Shortly after eating, but not to intentionally anger our mothers, we went into the ocean. The waves were awesome, and thus the undertow a little strong, but we had a great time out there. I generally take my swimsuit off when I go in the ocean, but we were not in a private area, so didn’t. No minnow for the sharks today.

We left the beach at close to 4:00, and began searching for a hotel. We ended up at a Best Western on Market Street, where they had only two available non-smoking rooms, both with two double-beds. Since it was so late in the afternoon, and Joe had called several places before coming down, which were full, we decided to not risk not having a place and took it.

The room was very big, but overall the words that came to mind about it were, “on the verge.” It had a window unit air-conditioner, which I was concerned wouldn’t cool the room entirely, but ended up being sufficient. I think next time, planning ahead a little further would be a good idea.

After day-dreaming (and talking about) a killer seafood dinner all day on the beach today, we ended up eating at a KFC just up the road from our hotel. The big distraction here, other than the “combo meals” that didn’t include a drink, was a counter that looked like it might have one time held a buffet, that the help kept hopping over, as well as stepping on, to deliver backed up drive-thru orders out a side door. That, and the bad grammar on the sign out front: Four Dollar Combo Specials, which should have read Four-Dollar Combo Specials. There were four 4-dollar combos. This sign suggests there were four, dollar combos. But I digress. Or do I?

We stopped at Target, where I bought batteries for my radio to use on the beach tomorrow, Joe bought a new cooler as his is leaking too much now, and we bought some whole wheat bagels and cream cheese for the room. Oh yeah, and a bag of Lindt white chocolate balls, too. Yum!

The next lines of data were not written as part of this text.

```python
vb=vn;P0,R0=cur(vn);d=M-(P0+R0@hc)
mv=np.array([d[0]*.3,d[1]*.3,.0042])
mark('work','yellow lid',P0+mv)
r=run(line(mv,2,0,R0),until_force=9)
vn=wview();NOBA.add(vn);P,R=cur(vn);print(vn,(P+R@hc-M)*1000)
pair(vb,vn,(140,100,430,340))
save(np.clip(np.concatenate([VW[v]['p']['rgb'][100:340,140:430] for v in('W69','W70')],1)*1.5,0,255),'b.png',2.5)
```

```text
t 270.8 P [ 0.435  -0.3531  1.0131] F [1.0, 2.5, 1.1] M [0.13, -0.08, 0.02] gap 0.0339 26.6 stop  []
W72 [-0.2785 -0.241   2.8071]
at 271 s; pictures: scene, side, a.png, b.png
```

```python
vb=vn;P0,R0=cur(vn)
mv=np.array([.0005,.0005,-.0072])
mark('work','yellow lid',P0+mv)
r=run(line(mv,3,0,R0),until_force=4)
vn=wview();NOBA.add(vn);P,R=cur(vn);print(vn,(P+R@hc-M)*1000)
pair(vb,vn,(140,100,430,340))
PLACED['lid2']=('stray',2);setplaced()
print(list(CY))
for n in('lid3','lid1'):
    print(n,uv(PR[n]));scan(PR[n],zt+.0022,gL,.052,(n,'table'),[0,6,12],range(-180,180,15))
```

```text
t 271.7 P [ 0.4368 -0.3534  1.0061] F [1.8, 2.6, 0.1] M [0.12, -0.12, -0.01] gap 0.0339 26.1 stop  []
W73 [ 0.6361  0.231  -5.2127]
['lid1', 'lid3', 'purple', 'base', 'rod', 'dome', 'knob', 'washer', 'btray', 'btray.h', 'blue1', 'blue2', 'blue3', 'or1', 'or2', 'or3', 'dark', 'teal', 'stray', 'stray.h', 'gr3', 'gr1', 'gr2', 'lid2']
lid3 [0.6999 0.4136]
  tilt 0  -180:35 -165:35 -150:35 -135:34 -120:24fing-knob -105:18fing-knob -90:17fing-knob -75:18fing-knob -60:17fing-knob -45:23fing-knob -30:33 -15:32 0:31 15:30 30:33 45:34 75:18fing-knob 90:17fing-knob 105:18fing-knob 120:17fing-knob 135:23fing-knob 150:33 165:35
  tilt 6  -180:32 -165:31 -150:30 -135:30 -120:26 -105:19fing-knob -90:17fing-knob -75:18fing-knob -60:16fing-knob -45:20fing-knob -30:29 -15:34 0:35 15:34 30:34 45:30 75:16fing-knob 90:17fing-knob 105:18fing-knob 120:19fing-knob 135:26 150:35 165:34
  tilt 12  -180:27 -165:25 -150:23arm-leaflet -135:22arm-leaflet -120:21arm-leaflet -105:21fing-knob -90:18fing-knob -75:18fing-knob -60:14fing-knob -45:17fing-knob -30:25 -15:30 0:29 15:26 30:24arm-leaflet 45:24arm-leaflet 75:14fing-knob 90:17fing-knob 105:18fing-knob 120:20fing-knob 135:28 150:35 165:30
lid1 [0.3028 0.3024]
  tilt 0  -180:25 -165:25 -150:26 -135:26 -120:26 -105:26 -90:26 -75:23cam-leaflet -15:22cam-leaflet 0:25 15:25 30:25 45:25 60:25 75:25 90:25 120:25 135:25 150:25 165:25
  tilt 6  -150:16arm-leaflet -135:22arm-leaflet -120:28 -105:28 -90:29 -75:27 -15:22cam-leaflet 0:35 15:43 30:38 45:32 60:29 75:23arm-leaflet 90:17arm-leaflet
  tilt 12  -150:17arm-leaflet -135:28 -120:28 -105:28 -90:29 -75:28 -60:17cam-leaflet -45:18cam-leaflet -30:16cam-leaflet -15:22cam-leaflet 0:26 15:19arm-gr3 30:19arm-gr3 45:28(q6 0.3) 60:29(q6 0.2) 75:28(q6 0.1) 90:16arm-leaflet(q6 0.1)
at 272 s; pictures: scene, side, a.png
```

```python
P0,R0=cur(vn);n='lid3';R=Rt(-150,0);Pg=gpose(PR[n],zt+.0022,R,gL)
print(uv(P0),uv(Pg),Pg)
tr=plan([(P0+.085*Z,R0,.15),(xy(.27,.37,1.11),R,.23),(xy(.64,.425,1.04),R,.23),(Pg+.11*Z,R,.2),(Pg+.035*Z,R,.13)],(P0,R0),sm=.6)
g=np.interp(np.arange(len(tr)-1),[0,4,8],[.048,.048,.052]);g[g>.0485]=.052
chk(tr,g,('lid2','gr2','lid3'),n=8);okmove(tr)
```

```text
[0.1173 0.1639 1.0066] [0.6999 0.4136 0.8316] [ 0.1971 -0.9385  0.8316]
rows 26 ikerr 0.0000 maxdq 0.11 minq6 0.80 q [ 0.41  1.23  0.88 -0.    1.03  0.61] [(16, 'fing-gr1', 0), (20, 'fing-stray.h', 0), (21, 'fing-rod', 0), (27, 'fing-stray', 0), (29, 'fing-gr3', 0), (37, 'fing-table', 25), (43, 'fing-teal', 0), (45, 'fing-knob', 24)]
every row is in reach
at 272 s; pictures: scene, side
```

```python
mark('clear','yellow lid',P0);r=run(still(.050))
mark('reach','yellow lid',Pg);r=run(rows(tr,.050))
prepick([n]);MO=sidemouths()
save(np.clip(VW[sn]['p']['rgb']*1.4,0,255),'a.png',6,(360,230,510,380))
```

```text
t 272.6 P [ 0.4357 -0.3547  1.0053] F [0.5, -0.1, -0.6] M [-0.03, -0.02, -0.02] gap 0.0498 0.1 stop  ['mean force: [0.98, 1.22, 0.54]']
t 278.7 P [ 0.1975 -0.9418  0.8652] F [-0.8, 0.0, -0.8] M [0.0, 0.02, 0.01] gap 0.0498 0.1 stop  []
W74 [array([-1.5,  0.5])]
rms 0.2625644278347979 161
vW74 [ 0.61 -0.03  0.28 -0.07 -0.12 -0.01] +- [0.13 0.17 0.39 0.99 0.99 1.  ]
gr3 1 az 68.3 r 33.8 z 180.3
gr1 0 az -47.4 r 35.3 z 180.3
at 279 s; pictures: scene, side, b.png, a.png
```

We got to Costello’s a little after 9:00, and as we walked up to the door, two older gentleman (and when I say older I mean like 65 or 70) were coming out, and one tripped down the (only) step, and fell to the ground. He was clearly shit-faced, and had a real time getting up, and starting to walk again. His friend said to him, “Come on Harry. You’re ‘old Wilmington.’ You’ve got to stand tall; keep your dignity.” Something to that effect.

We started to walk around them, and the doorman, who was there helping them, put his arm out in front of us, and said, “Just a minute. We have a $5.00 cover charge tonight.”

Once the gentlemen left, he stood in the doorway, with us still outside, and started talking about his day. After about two minutes, I interrupted him (as there seemed no end in sight), and said, “Uh, honey, could you let us in so we can get a drink?”

“Oh, yeah. I don’t know what I was thinking.” Apparently he was not.

Earlier in the evening, Joe had said, “Want to make a bet on how many people we’re going to see out tonight who are from Raleigh?” He said four. I didn’t really say a number. After a while, the first group that we ran into that we knew, was a group of six Raleigh guys, which included Jeff and Jerry.

Later in the evening, we went to Ibiza’s, which was fun. This guy, Larry I believe was his name, came on to me there, but so not my type — blond, and presumably, smooth. I danced with him, during which he was doing all this going down to the floor with his arms up in the air as if he were my stripper-bitch or something, and during which I was staring at the dark-haired, hairy guy dancing shirtless next to us.

We left there, I don’t know, maybe 2:00, and went to the IHOP. It was closing just as we pulled up. They pointed us to a Waffle House not too far away. Lord, what a place. The security guard / play cop at the door spent a lot of time on his cell phone.

Our order took forever, and when it came, Joe’s grits were on my plate, which wouldn’t have been so horrible except for the fact that they were touching my toast. And, oh yeah, they displaced my hash browns, which were nowhere to be found.

We made do with what we had, and finally got out of there, close to three, I’d say.